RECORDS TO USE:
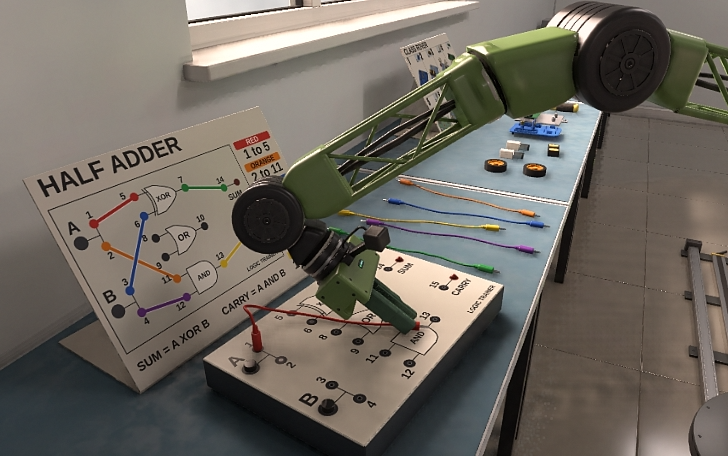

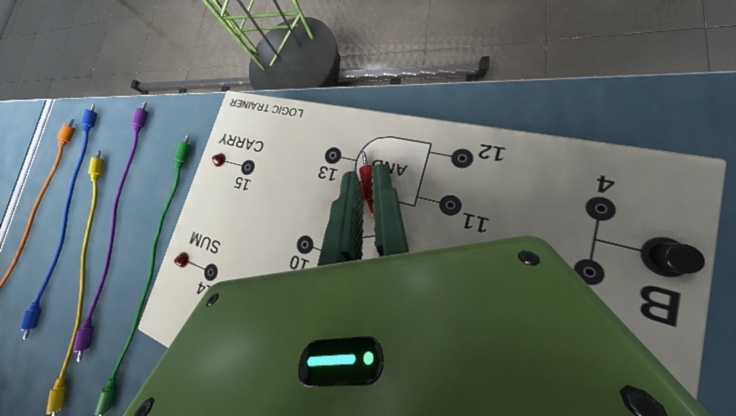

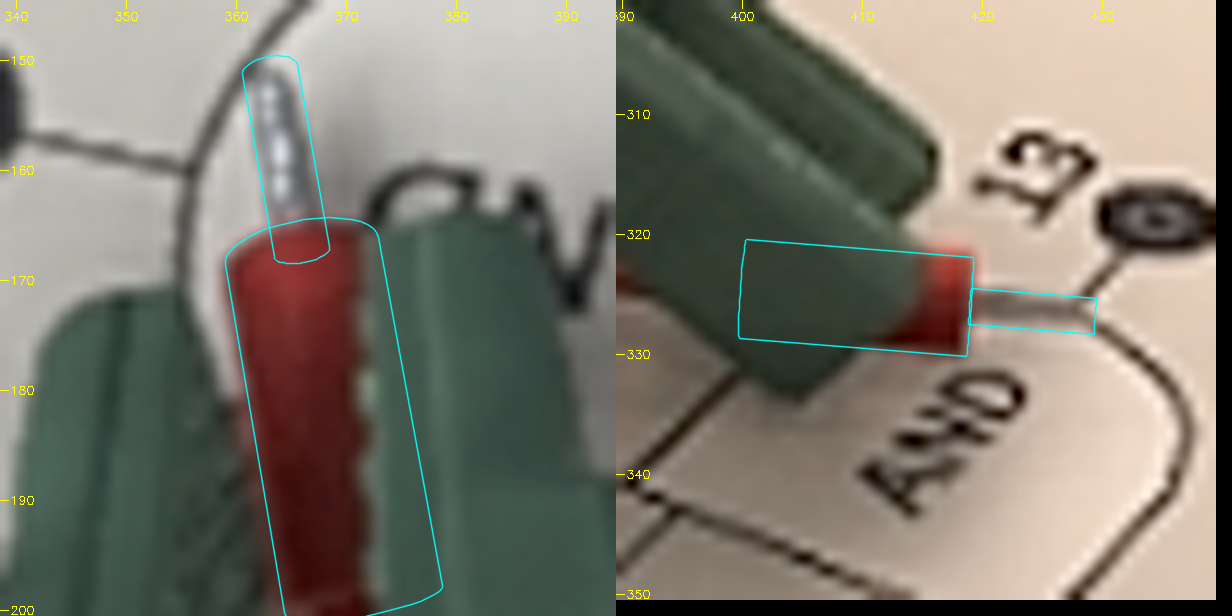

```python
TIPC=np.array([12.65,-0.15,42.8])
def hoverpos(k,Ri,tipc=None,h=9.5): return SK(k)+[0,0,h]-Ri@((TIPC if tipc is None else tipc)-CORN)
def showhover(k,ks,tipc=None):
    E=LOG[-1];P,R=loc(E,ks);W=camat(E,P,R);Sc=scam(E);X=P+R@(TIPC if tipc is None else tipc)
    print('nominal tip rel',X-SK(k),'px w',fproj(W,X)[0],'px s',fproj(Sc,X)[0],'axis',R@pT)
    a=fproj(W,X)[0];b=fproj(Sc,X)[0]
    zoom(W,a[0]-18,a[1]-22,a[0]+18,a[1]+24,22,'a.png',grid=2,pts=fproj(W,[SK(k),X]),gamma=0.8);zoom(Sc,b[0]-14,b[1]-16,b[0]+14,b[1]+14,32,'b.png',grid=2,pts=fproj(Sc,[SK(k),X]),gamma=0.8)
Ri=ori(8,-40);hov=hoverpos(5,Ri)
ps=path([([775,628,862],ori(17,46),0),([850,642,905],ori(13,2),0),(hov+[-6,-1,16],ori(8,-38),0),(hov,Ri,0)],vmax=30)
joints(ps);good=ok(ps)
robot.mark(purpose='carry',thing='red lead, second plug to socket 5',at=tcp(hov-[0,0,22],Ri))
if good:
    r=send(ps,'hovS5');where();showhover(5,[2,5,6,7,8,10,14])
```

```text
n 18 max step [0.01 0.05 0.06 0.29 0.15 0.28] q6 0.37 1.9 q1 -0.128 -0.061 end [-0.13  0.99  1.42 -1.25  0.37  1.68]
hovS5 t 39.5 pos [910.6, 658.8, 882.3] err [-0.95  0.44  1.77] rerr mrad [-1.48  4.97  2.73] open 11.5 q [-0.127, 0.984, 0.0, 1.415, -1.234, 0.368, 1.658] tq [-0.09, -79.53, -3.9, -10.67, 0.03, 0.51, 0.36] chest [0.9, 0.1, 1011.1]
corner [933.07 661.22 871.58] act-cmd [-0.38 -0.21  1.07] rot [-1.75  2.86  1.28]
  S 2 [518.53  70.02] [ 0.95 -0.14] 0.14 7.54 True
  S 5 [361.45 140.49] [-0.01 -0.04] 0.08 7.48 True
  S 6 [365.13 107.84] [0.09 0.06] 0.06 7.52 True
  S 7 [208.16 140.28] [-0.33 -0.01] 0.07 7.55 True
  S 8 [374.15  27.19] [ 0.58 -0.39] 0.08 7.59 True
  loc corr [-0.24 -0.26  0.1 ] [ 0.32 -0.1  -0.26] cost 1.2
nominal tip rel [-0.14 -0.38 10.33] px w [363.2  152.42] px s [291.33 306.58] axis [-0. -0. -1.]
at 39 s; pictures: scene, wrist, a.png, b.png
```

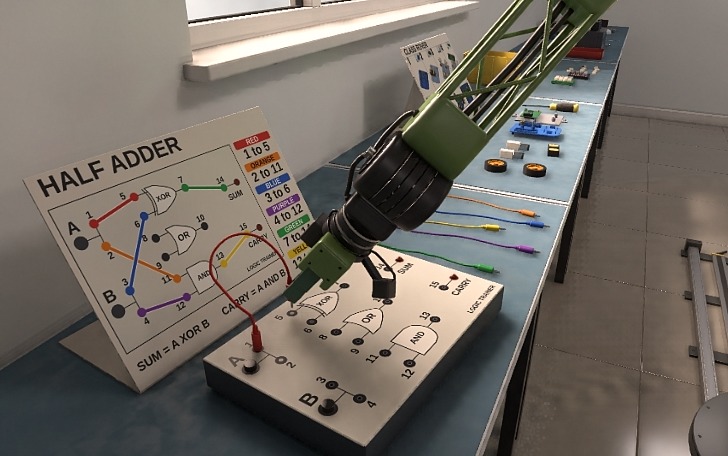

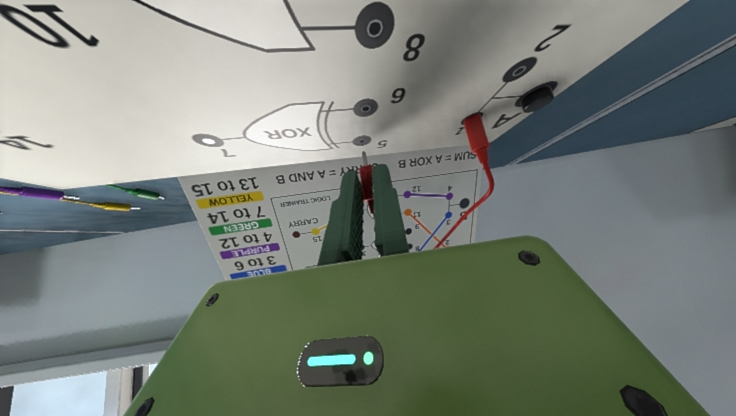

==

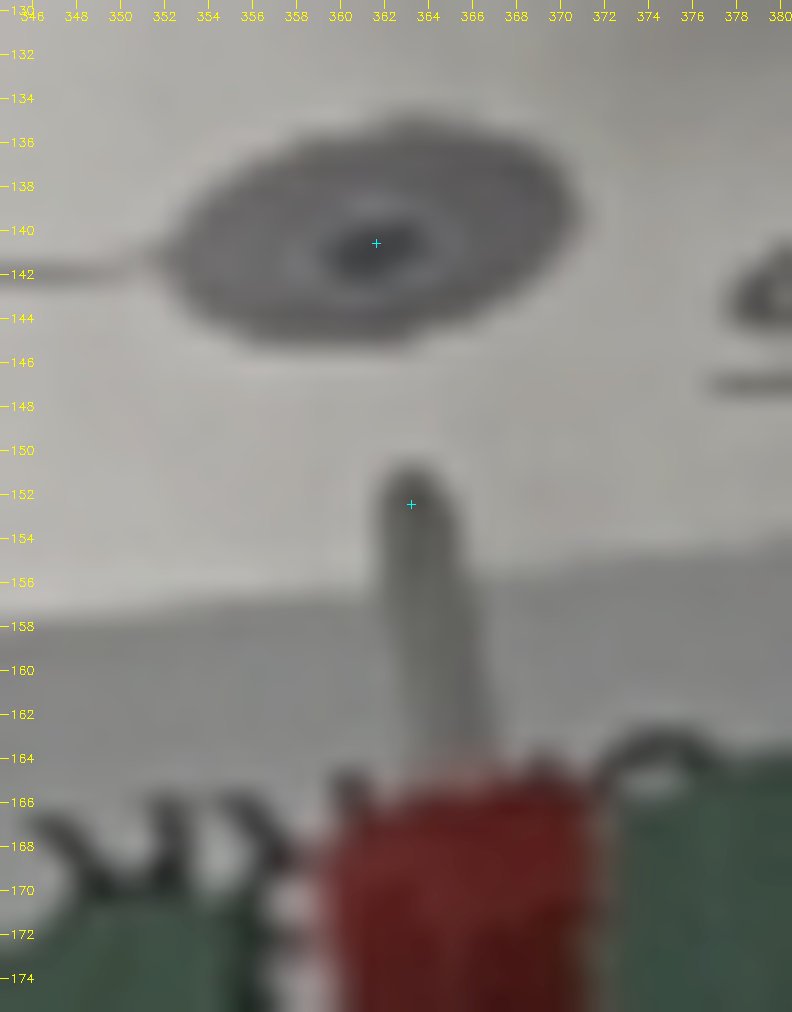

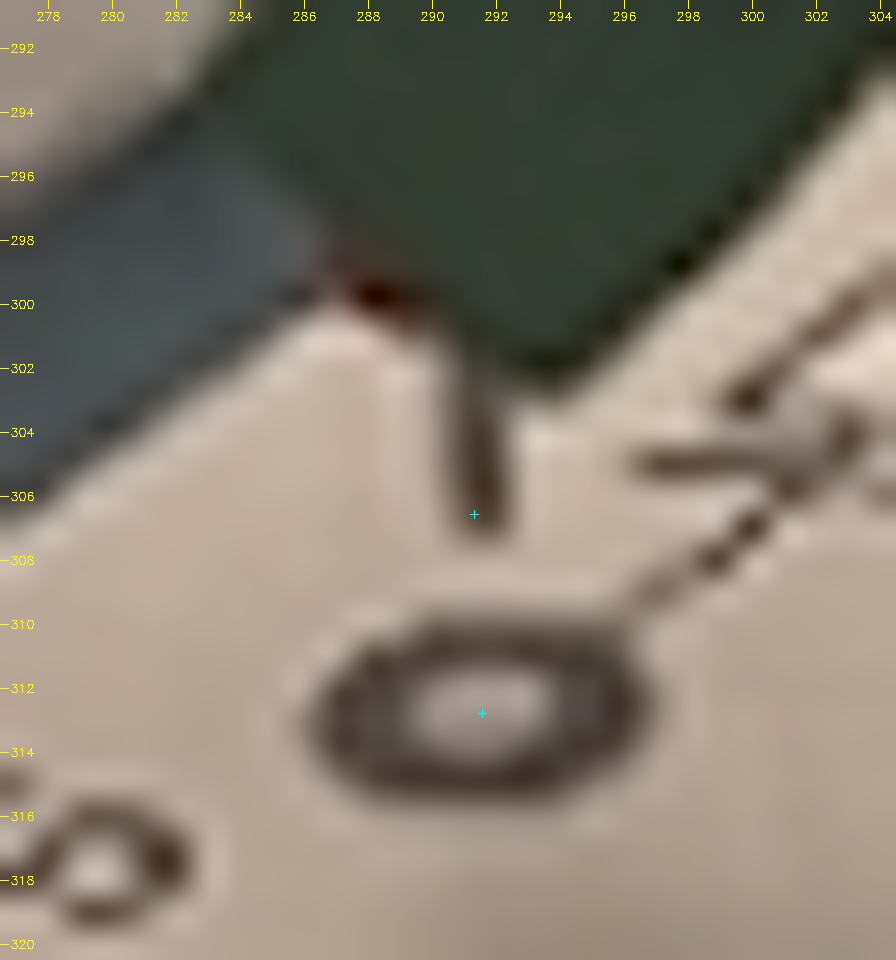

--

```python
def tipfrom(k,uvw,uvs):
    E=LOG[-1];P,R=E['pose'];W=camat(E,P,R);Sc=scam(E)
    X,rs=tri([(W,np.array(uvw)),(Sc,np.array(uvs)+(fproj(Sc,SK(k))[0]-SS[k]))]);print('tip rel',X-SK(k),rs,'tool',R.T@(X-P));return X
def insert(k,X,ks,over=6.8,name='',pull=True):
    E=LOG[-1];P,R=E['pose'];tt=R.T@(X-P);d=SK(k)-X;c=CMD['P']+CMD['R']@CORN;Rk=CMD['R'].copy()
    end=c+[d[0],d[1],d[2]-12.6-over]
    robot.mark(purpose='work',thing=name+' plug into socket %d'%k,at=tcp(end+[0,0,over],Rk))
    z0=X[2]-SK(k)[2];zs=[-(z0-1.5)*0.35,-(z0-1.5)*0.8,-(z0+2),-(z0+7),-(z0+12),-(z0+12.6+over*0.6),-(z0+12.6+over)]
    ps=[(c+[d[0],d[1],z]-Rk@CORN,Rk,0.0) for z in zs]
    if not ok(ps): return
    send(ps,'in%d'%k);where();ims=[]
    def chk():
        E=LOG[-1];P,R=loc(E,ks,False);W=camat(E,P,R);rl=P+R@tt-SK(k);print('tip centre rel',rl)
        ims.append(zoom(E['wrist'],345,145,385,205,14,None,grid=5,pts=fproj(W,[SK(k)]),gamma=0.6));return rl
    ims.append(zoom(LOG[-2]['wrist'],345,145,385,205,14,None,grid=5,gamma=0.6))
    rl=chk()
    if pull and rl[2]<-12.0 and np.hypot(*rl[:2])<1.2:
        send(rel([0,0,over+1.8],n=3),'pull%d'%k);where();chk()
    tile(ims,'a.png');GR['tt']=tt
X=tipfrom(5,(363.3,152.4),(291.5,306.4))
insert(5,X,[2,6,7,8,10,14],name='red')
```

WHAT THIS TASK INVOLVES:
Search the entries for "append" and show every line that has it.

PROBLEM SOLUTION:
        ims.append(zoom(E['wrist'],345,145,385,205,14,None,grid=5,pts=fproj(W,[SK(k)]),gamma=0.6));return rl
    ims.append(zoom(LOG[-2]['wrist'],345,145,385,205,14,None,grid=5,gamma=0.6))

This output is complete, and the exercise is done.